One traditional means of addressing procrastination at the individual or organizational level has been through encouraging better time management. The idea is that procrastinators underestimate the time it will take them to complete the task they are putting off, the time they are wasting doing other things, or both.

But the view of procrastination as a time-management problem is starting to change, says Christian Jarrett, at the BBC. “Increasingly … psychologists are realising this is wrong,” he says.

“Experts like Tim Pychyl at Carleton University in Canada and his collaborator Fuschia Sirois at the University of Sheffield in the UK have proposed that procrastination is an issue with managing our emotions, not our time,” Jarrett adds. “The task we’re putting off is making us feel bad—perhaps it’s boring, too difficult or we’re worried about failing—and to make ourselves feel better in the moment, we start doing something else, like watching videos.”

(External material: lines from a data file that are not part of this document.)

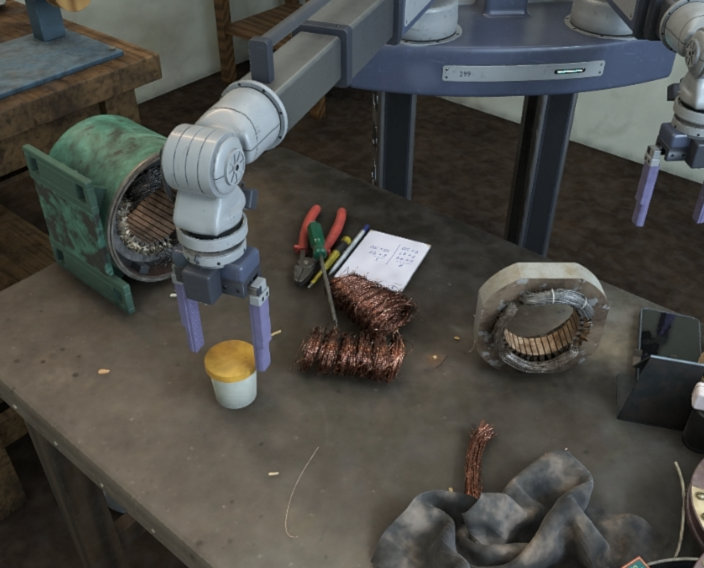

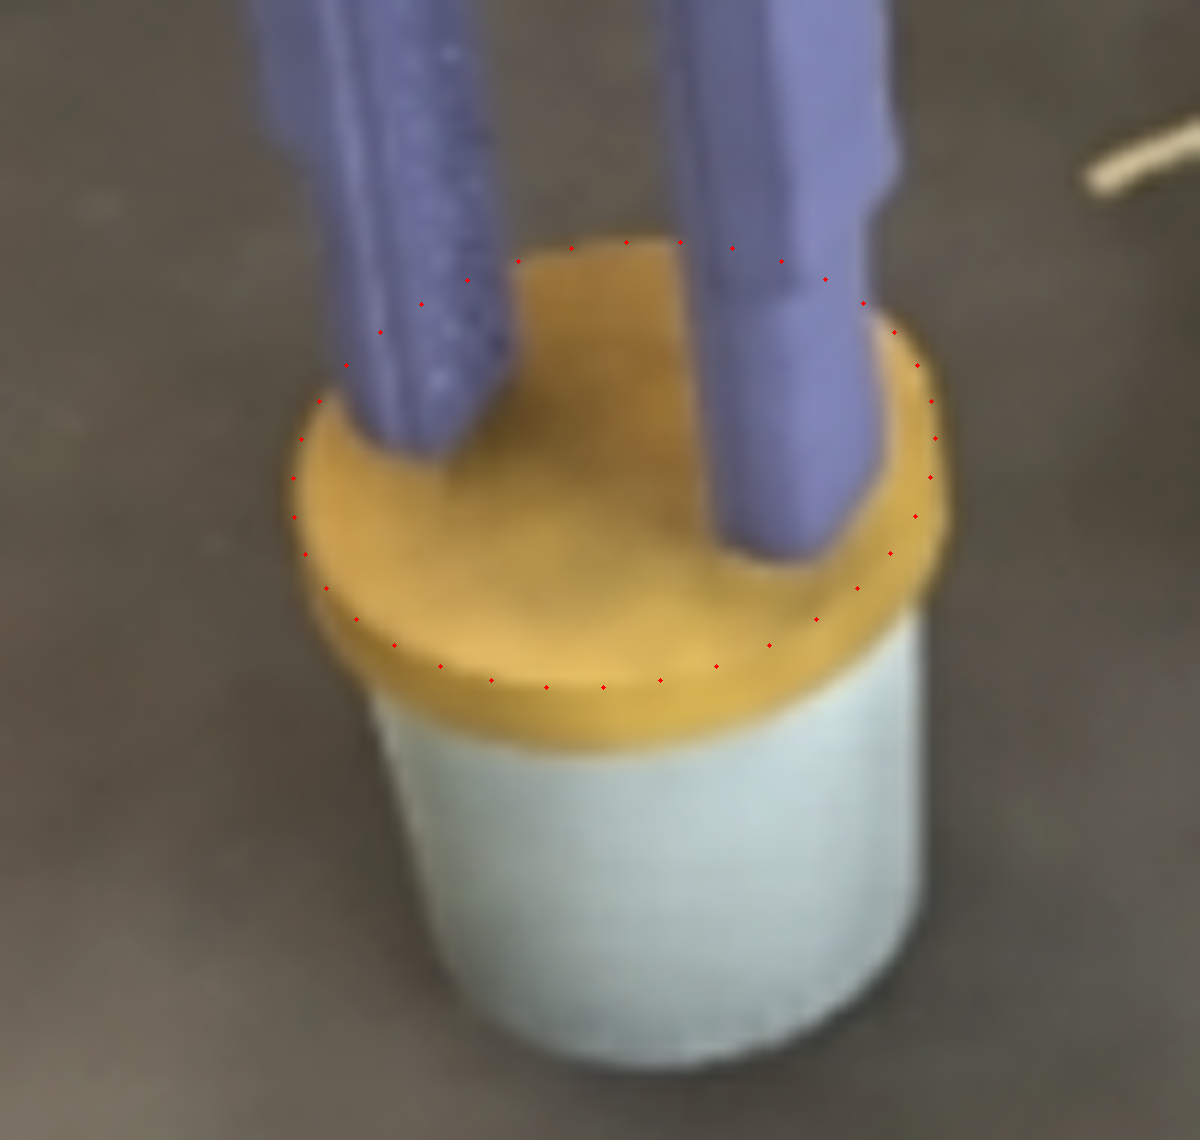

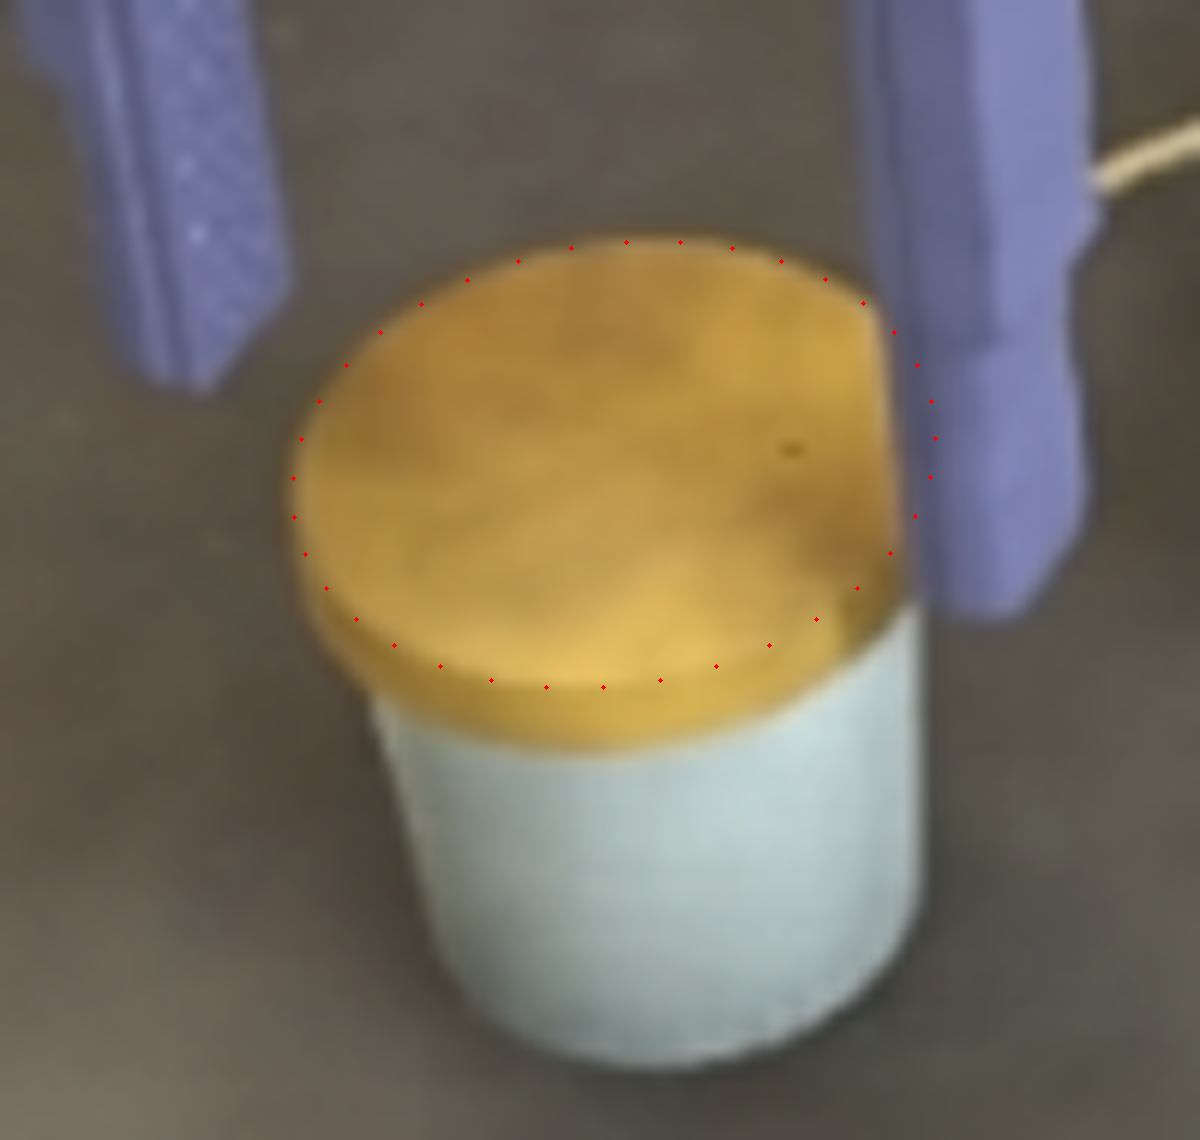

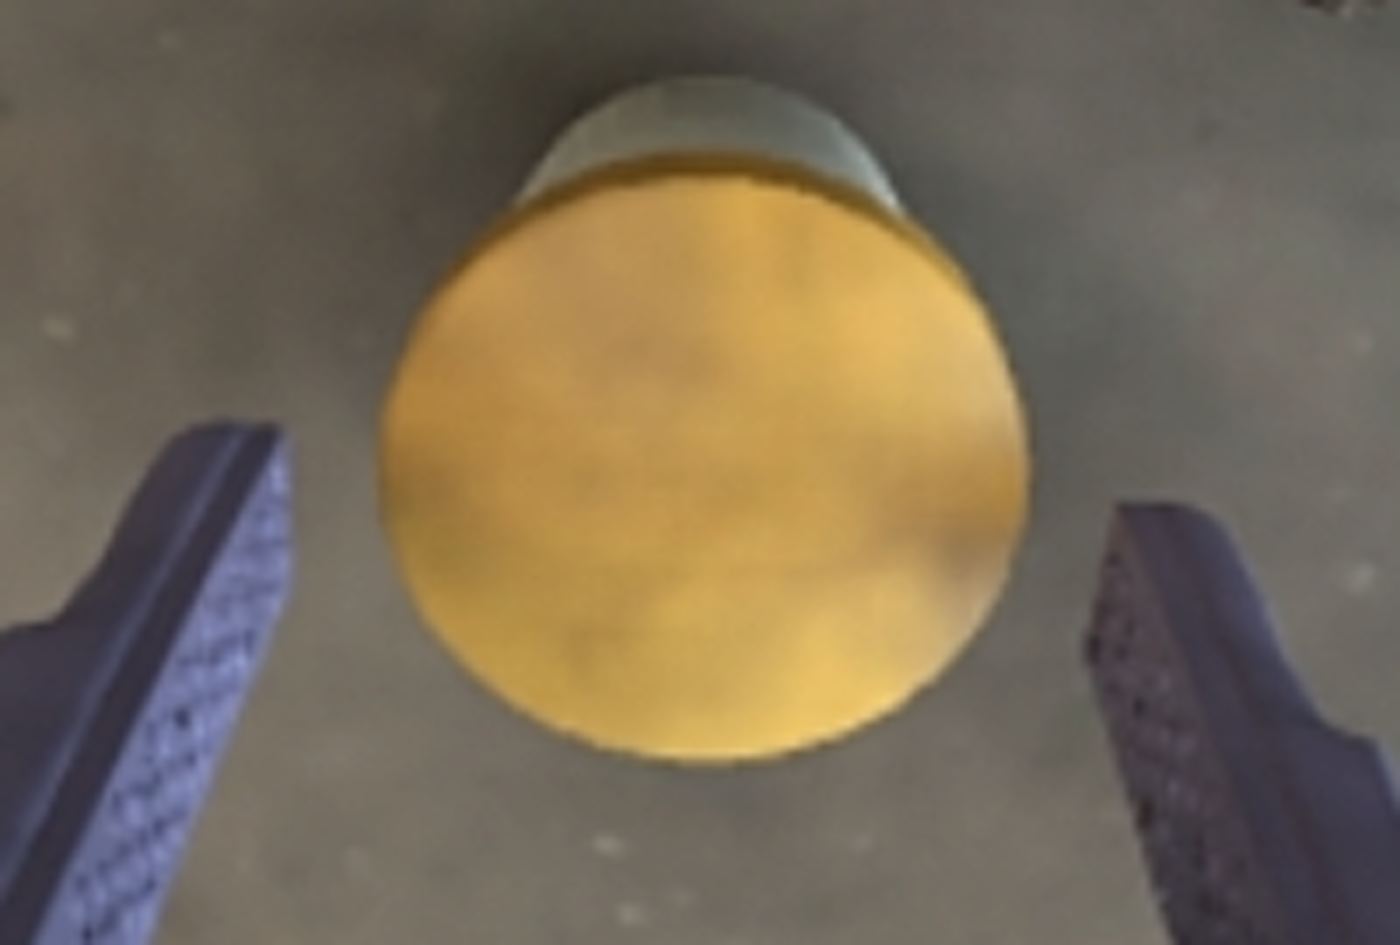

This research suggests possible alternative approaches to addressing procrastination beyond simple “time management.” While organizations can’t simply make unpleasant work go away, they can possibly work with staff to help address and reduce the stress inherent in certain tasks, for example, or perhaps engage senior staff early on in a project to answer questions and help get the ball rolling.

Procrastination isn’t just frustrating to us and our coworkers and bosses; it also costs a lot of money. Understanding that the root causes of procrastination may be emotional rather than time-management-based can help individuals and organizations better address the problem and become happier and more productive.